White House Should Pursue Plan for Affordable Biosimilars

President Donald Trump campaigned on a promise to reduce health care costs and make prescription drugs more affordable. Ever since the election, biosimilar advocates have been anxiously awaiting the release of a detailed plan, to see what role biosimilars would play in that larger strategy.

The administration’s recent announcement did not disappoint. Trump’s health care blueprint, “American Patients First,” contains several key commitments and proposals that would help make biological drugs — particularly biosimilars — more accessible and affordable for millions of Americans.

Biosimilars offer the same quality of treatment as their reference biologics and have the potential to bring down costs to the entire health care system over time. Because they can be developed more quickly and efficiently than brand-name drugs, biosimilars can cost patients up to 40 percent less than their reference products — making them a logical component of any effort to make prescriptions more affordable.

In its blueprint, the administration is emphasizing the implementation of an important recent change to the way biosimilars are categorized under Medicare, which will incentivize the development of additional lower-cost biosimilars. In late 2017, the Centers for Medicare and Medicaid Services announced a policy change that provides each biosimilar for a given biologic with its own billing code. The new rule could reduce Medicare costs by $65 billion over the next 10 years and is expected to lead to savings of 30 percent more than under the old rule. Creating greater competition in the biologics market will encourage manufacturers to actively engage in biosimilar research and development.

Importantly, the White House blueprint also commits to finalizing changes that would allow Medicare beneficiaries receiving low-income subsidies to access biosimilars at a lower cost. Under the previous billing policy, all biosimilars with the same reference biologic drug would have been reimbursed based on the average sales price of the group. This meant that biosimilars with significant differences would be treated as though they were the same product, which would have decreased competition in the marketplace.

The new policy will ensure a robust, competitive biosimilars market by increasing the potential for innovation while lowering risks associated with developing and marketing these complex products.

In addition to these specific commitments, the president’s plan indicates that the Food and Drug Administration will build on its efforts to educate health care providers, patients and payers about biosimilars and interchangeable products. Raising awareness about these innovative treatment options will help increase demand, which in turn will encourage greater market competition and uptake overall.

Finally, the blueprint serves as a jumping-off point for a larger conversation by posing a series of questions for expert and stakeholder input. These questions seek to address the wide-ranging challenges that biosimilars face when they enter the marketplace and patients are denied access to these lower-cost medicines, as well as look for ways to improve the approval process for interchangeable biosimilars.
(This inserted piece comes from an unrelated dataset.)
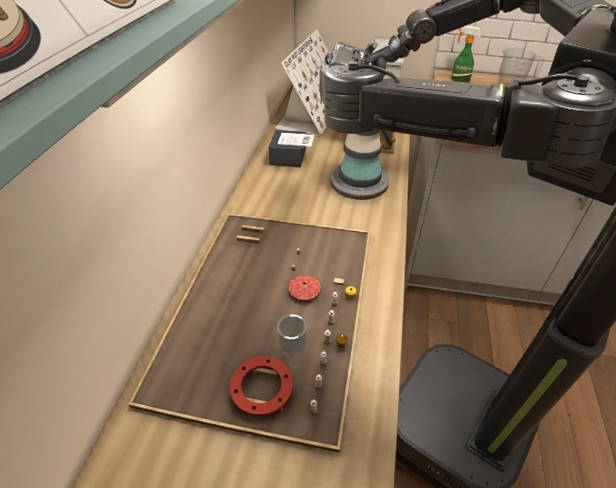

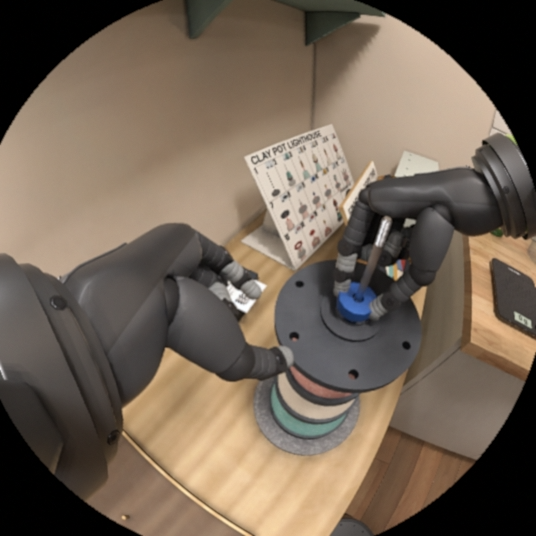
The administration also expressed interest in enhancing the Purple Book, the FDA’s official guide to biologics and biosimilars, to make it a better resource for prescribers, pharmacists and patients.
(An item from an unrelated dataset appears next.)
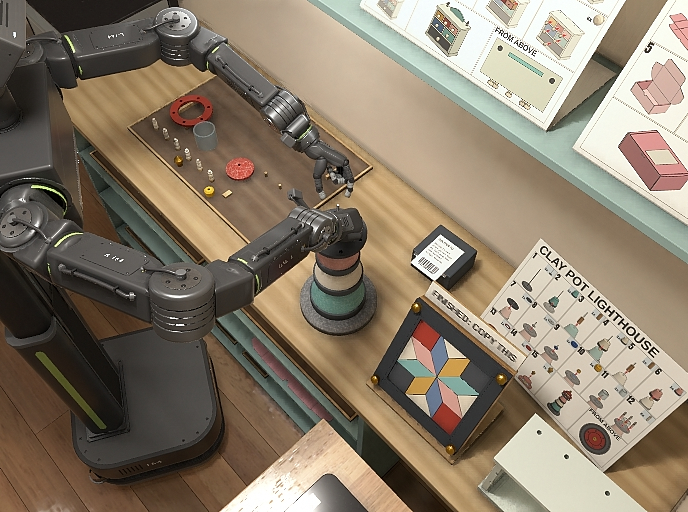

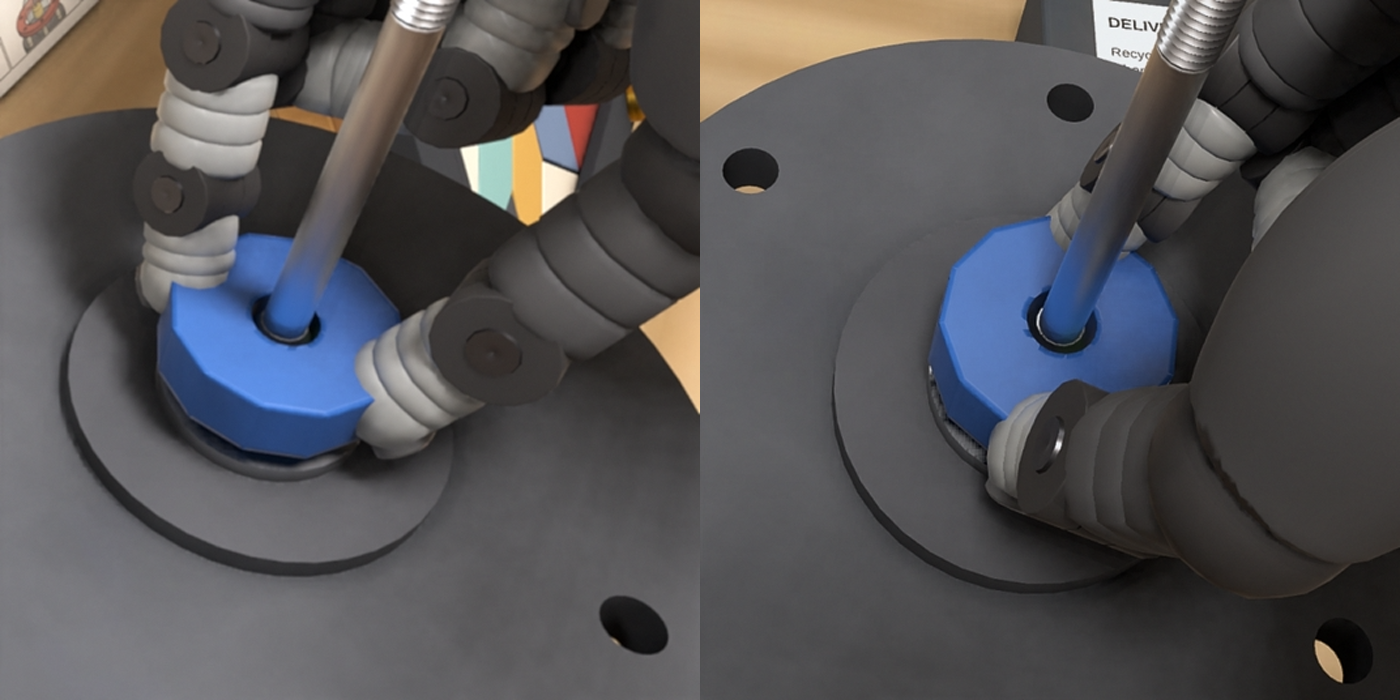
Increased competition lowers prices and benefits patients. The White House plan recognizes that biosimilars are good for competition, and the administration is clearly committed to making them more readily available. We applaud that commitment and urge the administration to continue working to bring these life-changing, affordable treatments to even more Americans.


Juliana M. Reed is the president of the Biosimilars Forum, a nonprofit organization whose mission is to advance biosimilars in the United States with the intent of expanding access and availability of biological medicines and improving health care.